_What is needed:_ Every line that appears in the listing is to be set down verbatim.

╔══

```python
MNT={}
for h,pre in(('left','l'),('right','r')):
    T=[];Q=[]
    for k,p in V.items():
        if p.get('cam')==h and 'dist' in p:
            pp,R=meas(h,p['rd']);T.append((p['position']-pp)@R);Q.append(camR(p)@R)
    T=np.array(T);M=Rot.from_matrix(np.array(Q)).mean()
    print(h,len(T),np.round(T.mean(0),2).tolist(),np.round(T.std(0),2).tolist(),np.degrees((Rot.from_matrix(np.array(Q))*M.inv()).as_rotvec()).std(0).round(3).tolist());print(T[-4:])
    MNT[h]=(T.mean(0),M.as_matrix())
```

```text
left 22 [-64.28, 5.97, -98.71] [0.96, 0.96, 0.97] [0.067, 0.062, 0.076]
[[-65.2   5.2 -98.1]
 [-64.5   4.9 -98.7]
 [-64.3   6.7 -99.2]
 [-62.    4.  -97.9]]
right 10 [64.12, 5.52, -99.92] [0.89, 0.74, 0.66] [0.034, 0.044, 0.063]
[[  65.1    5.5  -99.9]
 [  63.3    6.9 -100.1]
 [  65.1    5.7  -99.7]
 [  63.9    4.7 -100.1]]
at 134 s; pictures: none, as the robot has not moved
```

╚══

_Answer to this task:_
```python
MNT={}
for h,pre in(('left','l'),('right','r')):
    T=[];Q=[]
    for k,p in V.items():
        if p.get('cam')==h and 'dist' in p:
            pp,R=meas(h,p['rd']);T.append((p['position']-pp)@R);Q.append(camR(p)@R)
    T=np.array(T);M=Rot.from_matrix(np.array(Q)).mean()
    print(h,len(T),np.round(T.mean(0),2).tolist(),np.round(T.std(0),2).tolist(),np.degrees((Rot.from_matrix(np.array(Q))*M.inv()).as_rotvec()).std(0).round(3).tolist());print(T[-4:])
    MNT[h]=(T.mean(0),M.as_matrix())
```

```text
left 22 [-64.28, 5.97, -98.71] [0.96, 0.96, 0.97] [0.067, 0.062, 0.076]
[[-65.2   5.2 -98.1]
 [-64.5   4.9 -98.7]
 [-64.3   6.7 -99.2]
 [-62.    4.  -97.9]]
right 10 [64.12, 5.52, -99.92] [0.89, 0.74, 0.66] [0.034, 0.044, 0.063]
[[  65.1    5.5  -99.9]
 [  63.3    6.9 -100.1]
 [  65.1    5.7  -99.7]
 [  63.9    4.7 -100.1]]
at 134 s; pictures: none, as the robot has not moved
```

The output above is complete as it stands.